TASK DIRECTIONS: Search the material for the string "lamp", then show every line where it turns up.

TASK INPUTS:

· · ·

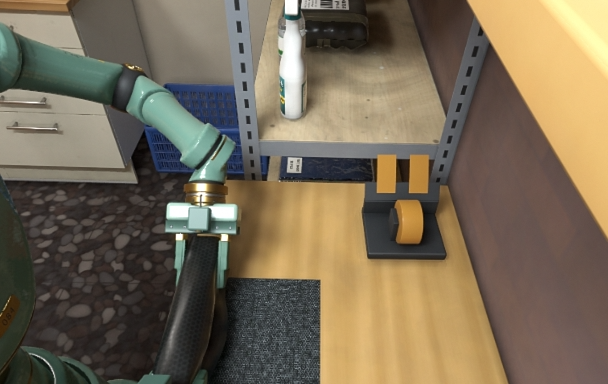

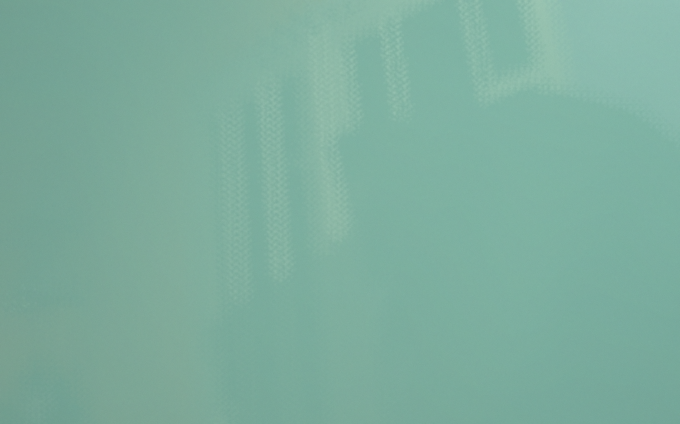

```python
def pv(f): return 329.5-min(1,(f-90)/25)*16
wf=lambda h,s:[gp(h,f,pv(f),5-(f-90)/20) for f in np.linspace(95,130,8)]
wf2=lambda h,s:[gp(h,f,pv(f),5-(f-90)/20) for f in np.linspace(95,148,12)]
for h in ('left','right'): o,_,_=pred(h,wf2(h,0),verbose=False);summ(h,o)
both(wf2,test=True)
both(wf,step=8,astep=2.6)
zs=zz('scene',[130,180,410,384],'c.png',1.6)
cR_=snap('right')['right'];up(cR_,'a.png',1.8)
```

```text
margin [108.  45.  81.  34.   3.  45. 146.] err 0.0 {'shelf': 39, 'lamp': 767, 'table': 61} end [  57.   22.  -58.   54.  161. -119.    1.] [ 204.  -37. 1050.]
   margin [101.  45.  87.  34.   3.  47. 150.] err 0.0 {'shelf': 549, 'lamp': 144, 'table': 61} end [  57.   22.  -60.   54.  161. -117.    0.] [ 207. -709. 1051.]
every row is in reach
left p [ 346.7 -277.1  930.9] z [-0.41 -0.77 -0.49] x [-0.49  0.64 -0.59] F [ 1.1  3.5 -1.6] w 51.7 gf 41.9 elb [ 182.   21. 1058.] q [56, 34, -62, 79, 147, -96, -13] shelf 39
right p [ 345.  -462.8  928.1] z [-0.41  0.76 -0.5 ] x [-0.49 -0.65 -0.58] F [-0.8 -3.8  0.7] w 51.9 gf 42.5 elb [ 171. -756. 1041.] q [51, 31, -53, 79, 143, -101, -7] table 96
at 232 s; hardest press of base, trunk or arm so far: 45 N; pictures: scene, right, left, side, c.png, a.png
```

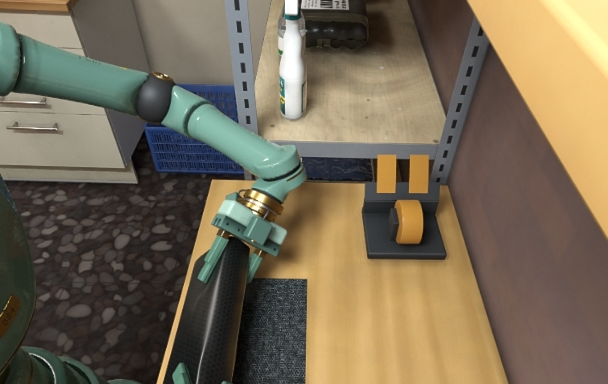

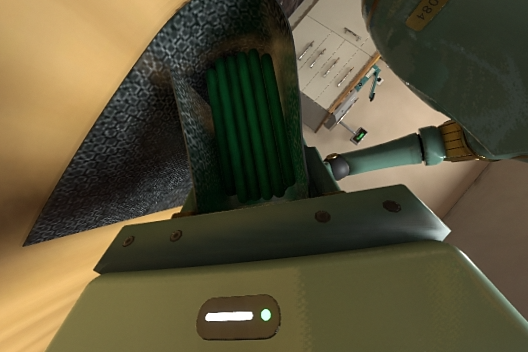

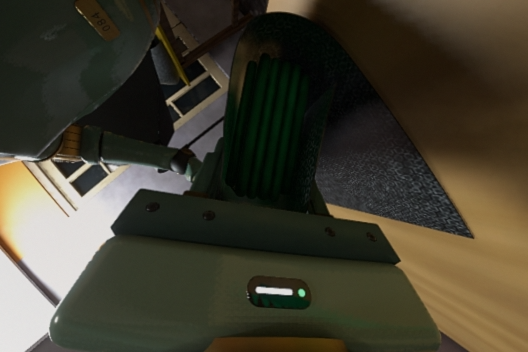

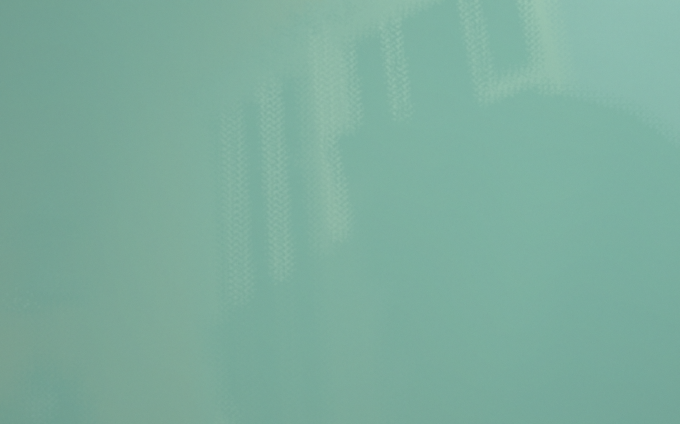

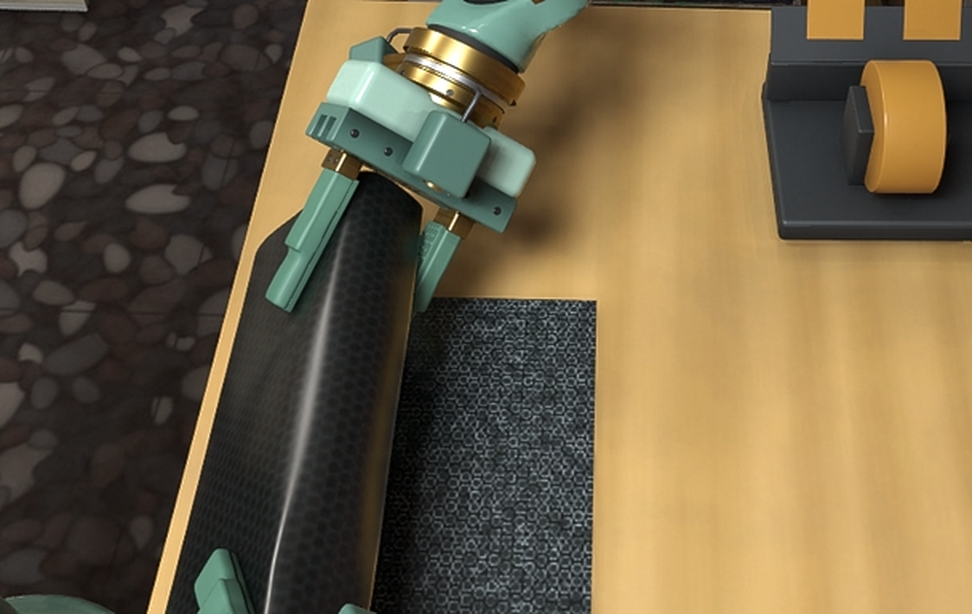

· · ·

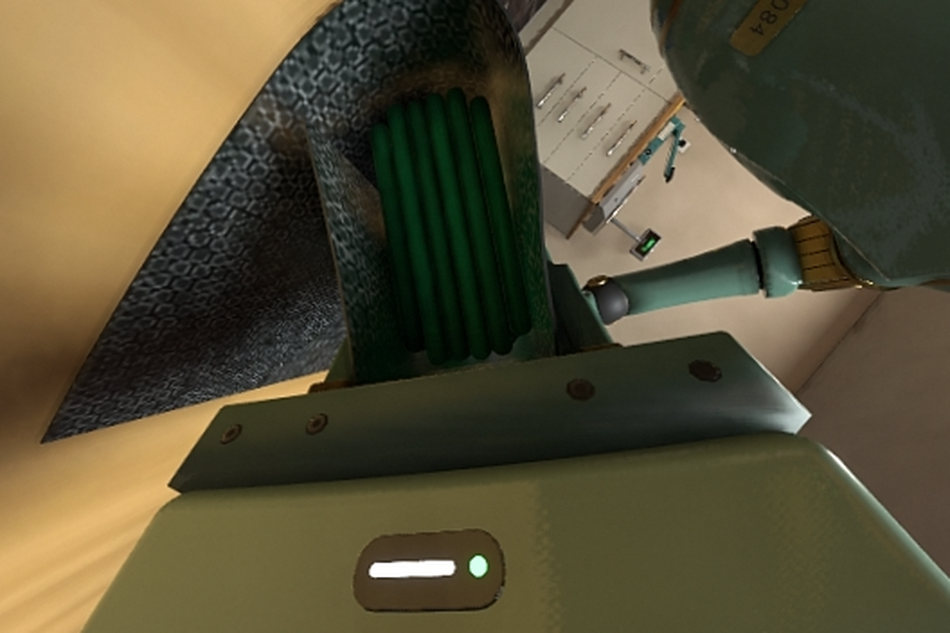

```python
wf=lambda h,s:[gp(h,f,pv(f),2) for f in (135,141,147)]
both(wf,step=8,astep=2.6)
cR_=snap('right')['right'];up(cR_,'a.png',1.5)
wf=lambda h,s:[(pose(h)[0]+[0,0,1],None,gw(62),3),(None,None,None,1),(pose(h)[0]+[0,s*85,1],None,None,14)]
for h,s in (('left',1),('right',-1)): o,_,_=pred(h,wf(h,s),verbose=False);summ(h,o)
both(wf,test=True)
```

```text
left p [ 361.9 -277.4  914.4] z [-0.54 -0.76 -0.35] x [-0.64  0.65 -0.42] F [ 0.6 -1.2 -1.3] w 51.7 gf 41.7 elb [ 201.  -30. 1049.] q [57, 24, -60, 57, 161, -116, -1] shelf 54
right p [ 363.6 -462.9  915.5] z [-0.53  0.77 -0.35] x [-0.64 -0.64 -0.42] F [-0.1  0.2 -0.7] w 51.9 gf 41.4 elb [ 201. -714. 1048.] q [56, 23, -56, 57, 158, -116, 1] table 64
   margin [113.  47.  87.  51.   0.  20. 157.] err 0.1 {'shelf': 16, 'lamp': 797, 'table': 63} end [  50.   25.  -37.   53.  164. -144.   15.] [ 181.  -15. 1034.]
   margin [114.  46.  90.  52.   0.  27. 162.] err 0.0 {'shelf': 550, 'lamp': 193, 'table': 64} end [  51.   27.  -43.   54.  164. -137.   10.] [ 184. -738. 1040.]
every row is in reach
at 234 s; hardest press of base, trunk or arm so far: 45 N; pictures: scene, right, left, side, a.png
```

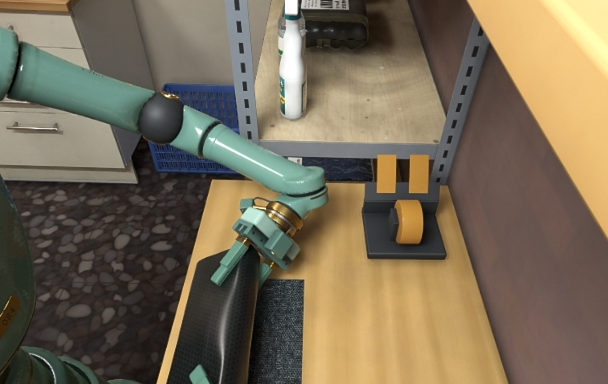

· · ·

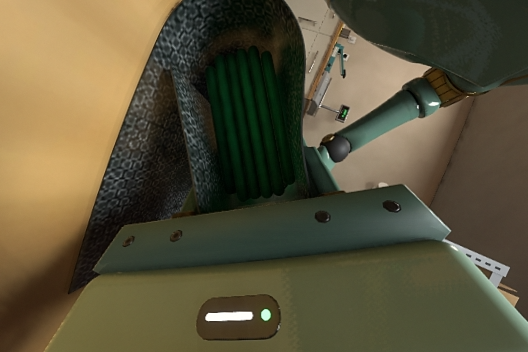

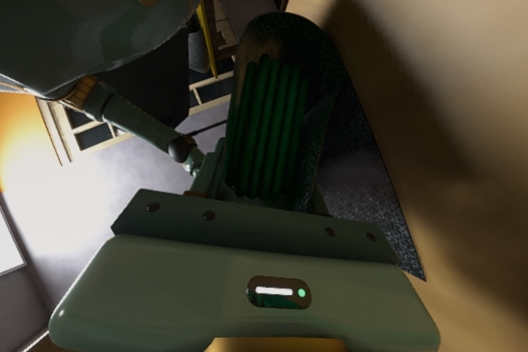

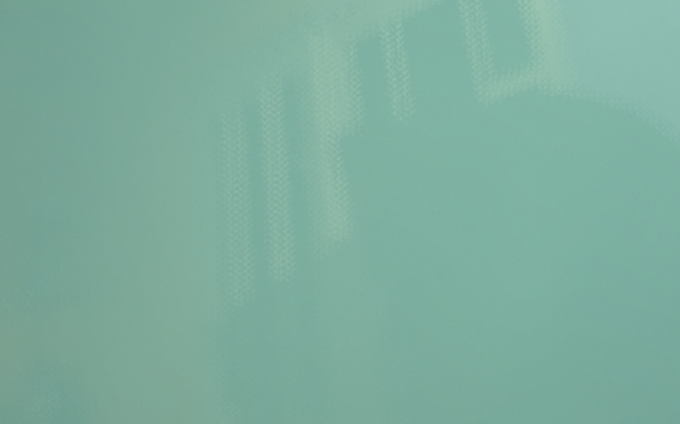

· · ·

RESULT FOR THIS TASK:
margin [108.  45.  81.  34.   3.  45. 146.] err 0.0 {'shelf': 39, 'lamp': 767, 'table': 61} end [  57.   22.  -58.   54.  161. -119.    1.] [ 204.  -37. 1050.]
   margin [101.  45.  87.  34.   3.  47. 150.] err 0.0 {'shelf': 549, 'lamp': 144, 'table': 61} end [  57.   22.  -60.   54.  161. -117.    0.] [ 207. -709. 1051.]
   margin [113.  47.  87.  51.   0.  20. 157.] err 0.1 {'shelf': 16, 'lamp': 797, 'table': 63} end [  50.   25.  -37.   53.  164. -144.   15.] [ 181.  -15. 1034.]
   margin [114.  46.  90.  52.   0.  27. 162.] err 0.0 {'shelf': 550, 'lamp': 193, 'table': 64} end [  51.   27.  -43.   54.  164. -137.   10.] [ 184. -738. 1040.]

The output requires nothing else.